「サッカーを始めたのに、なかなか主体的に取り組んでくれない」「自分から練習しようとしない」——そんなもどかしさを感じたことはありませんか?
今回は、書籍『子どもがサッカーを始めたら読む本<7人の賢者に聞いた53の習慣>』(土屋雅史 著、大槻邦雄 監修)第2章「主体性って育てられますか?」をもとに、子どもの主体性を育てる親の関わり方を解説します。
「努力させること」より「夢中にさせること」が先
小学生年代の子どもにとって、最大の原動力は「夢中になること」です。「もっと練習しないと上手くならない」「真剣にやりなさい」と努力を強調するより、まずサッカーを心から楽しめる環境を整えることが大切です。

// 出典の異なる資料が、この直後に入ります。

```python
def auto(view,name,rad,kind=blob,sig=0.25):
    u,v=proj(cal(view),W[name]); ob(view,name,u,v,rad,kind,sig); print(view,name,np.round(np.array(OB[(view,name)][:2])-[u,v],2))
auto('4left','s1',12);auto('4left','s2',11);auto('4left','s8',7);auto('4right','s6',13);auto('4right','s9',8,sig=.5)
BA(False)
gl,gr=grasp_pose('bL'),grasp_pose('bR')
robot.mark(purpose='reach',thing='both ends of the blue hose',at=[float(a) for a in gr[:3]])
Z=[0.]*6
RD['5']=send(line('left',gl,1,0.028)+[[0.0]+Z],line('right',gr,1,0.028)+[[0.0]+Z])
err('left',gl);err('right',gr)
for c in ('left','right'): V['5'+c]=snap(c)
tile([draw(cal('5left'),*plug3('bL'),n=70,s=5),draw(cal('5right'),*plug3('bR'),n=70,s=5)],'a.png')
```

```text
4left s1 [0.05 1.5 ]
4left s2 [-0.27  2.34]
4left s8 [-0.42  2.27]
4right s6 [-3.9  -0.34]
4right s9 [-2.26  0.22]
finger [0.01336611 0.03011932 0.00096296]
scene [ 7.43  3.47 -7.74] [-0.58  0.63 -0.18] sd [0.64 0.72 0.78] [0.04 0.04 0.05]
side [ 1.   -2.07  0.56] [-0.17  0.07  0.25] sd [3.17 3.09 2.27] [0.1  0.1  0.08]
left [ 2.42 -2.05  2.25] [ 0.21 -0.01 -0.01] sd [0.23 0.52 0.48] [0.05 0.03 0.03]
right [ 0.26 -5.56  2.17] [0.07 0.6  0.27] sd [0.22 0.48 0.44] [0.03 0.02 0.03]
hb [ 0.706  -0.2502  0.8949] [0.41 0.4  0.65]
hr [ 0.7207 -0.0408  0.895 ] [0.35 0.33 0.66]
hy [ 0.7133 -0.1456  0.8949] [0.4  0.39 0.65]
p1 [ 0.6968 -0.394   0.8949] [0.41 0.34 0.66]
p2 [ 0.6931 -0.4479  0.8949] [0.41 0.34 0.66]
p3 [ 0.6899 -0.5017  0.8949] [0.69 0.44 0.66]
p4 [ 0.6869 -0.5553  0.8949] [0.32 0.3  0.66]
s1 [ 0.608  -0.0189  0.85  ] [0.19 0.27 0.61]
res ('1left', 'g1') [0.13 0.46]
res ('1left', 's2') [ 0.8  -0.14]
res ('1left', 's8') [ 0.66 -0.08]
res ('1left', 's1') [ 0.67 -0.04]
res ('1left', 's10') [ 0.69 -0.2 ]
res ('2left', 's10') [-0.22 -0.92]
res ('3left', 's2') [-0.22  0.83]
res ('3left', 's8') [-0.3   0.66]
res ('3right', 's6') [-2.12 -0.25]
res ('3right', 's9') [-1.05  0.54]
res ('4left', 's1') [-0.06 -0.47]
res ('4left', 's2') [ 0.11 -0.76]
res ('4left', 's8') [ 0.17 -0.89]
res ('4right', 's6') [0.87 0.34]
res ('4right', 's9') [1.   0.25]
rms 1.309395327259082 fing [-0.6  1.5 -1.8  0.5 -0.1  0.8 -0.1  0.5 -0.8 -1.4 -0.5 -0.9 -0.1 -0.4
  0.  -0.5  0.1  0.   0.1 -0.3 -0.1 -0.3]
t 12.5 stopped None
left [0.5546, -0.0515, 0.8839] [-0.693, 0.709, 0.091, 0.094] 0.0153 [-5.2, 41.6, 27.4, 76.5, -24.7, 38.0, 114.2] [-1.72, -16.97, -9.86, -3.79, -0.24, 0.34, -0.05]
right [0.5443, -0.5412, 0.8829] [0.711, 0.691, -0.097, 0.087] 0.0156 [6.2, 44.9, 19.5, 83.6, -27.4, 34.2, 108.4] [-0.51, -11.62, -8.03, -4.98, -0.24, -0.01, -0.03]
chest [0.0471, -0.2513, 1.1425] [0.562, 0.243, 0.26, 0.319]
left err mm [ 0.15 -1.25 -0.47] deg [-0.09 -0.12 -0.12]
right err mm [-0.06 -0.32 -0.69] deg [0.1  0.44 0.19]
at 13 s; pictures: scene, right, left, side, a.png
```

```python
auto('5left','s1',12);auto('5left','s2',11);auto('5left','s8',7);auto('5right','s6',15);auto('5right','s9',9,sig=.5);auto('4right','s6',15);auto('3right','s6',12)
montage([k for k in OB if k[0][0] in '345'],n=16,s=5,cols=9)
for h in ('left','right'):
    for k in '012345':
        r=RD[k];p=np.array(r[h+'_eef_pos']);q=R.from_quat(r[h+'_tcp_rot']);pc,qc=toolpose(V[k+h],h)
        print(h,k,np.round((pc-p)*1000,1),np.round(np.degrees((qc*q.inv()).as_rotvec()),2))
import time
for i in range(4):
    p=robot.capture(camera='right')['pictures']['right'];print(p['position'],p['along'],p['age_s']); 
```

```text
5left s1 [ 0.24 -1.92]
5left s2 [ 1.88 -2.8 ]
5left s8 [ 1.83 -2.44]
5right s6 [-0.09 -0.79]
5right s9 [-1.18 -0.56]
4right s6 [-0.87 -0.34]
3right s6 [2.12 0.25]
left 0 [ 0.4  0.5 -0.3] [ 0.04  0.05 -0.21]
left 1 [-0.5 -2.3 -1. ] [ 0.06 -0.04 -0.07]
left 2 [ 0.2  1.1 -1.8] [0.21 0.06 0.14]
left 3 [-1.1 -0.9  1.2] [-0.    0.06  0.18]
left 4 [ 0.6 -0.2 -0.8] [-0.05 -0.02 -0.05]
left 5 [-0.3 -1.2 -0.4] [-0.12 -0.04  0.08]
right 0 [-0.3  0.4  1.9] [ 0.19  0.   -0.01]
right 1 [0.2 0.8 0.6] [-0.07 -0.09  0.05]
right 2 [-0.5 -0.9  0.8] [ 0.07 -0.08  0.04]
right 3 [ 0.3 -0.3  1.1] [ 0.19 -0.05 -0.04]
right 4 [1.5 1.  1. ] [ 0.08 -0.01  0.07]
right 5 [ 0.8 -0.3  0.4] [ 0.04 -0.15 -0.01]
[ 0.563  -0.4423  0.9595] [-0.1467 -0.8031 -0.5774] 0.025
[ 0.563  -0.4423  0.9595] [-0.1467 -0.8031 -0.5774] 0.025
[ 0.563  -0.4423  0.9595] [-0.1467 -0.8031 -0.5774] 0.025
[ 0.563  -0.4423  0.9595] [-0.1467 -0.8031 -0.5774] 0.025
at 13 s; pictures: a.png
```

努力は、夢中の先に自然とついてくる——本書はそう伝えています。
親の役割は、努力をさせることではなく、子どもが夢中になれるきっかけをつくること。まずはそこから始めましょう。
「選択肢を与える」ことで目の輝きが変わる
子どもが主体的に動くかどうかの鍵は、「自分で選んだ」という感覚にあります。「今日はドリブル練習する?それとも友達とミニゲームする?」と選択肢を与えるだけで、子どもは自分の意志で行動し始めます。
親が一歩引いて主導権を渡すことで、「自分で決めたからやってみよう」という意欲が育ちます。この「選ぶ体験」の積み重ねが、長期的に考える力や自立心を育てていきます。
「手をかける」から「目をかける」へ
子どもが小さい頃は、親が手をかける場面も多くあります。しかし、できることが増えてきたら、「手をかける」から「目をかける」へ関わり方を変えていきましょう。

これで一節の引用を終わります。